Meenan was particularly concerned about the statement because it could be taken to support a modernist falsehood known as “process theology” which posits “God perfects himself by creation or grows with creation.”

Another credentialed Catholic lay theologian known to LifeSiteNews but wishing to remain anonymous explained, “Because of The Incarnation of Our Lord Jesus Christ, it is true that God remains eternally joined to mankind through the human nature of Jesus Christ, Second of the Three Divine Persons of The Most Blessed Trinity.”

“Nonetheless, God has absolutely no actual need of mankind, our relationship with God being entirely dependent on that gratuitous superabundance of the infinite Divine Love of The Father, Son and Holy Spirit,” the theologian added.

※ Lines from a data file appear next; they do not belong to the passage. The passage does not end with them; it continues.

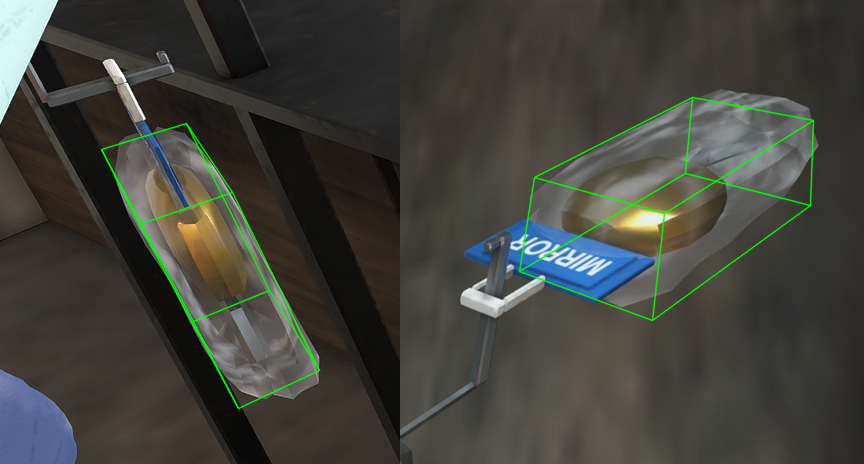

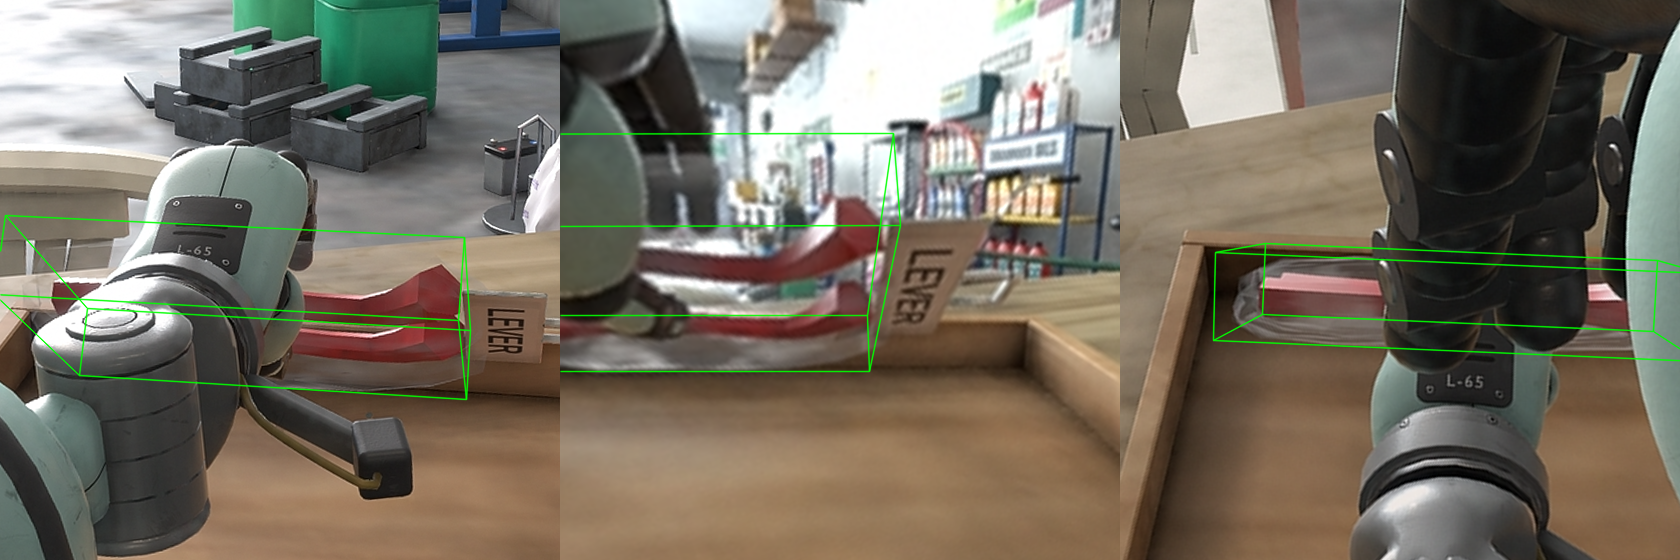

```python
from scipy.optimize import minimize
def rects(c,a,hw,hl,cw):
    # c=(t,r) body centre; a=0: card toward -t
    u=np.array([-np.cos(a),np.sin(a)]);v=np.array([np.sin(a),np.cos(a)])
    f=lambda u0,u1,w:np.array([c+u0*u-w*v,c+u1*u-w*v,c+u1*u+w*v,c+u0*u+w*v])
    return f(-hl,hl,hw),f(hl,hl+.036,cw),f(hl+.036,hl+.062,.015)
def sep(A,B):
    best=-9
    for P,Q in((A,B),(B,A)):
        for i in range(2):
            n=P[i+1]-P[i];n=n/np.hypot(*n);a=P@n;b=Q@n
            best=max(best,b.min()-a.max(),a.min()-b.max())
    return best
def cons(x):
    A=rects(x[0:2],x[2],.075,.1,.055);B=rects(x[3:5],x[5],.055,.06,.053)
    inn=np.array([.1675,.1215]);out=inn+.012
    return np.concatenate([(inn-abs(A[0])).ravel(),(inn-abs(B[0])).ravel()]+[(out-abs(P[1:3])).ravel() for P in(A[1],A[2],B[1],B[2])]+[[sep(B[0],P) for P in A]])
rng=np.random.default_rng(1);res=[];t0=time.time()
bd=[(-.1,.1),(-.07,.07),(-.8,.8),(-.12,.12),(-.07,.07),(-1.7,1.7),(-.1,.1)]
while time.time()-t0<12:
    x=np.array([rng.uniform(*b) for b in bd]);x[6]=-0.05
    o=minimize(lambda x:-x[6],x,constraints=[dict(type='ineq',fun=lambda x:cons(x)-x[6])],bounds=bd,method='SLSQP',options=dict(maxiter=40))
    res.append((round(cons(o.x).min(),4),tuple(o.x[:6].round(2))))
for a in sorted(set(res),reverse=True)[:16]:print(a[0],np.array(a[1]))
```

Saint Irenaeus of Lyons (c.130-c.208), a bishop, martyr, and Father of the Church, wrote in his famous work Against the Heresies:

In the beginning it was not because he had need of man that God fashioned Adam but so as to have someone on whom to set his blessings. For, not only before Adam but even before creation, the Word glorified the Father while dwelling in him and was glorified by the Father.

Saint Irenaeus added:

When people stand in the light, it is not they who illumine the light and cause it to shine but who are illumined and made to shine by it. Far from contributing anything at all to it, they benefit from the light and are lit up by it. This is how it is in serving God: our service contributes nothing to God for God has no need of man's service; but to those who serve and follow him God gives life, incorruptibility and eternal glory.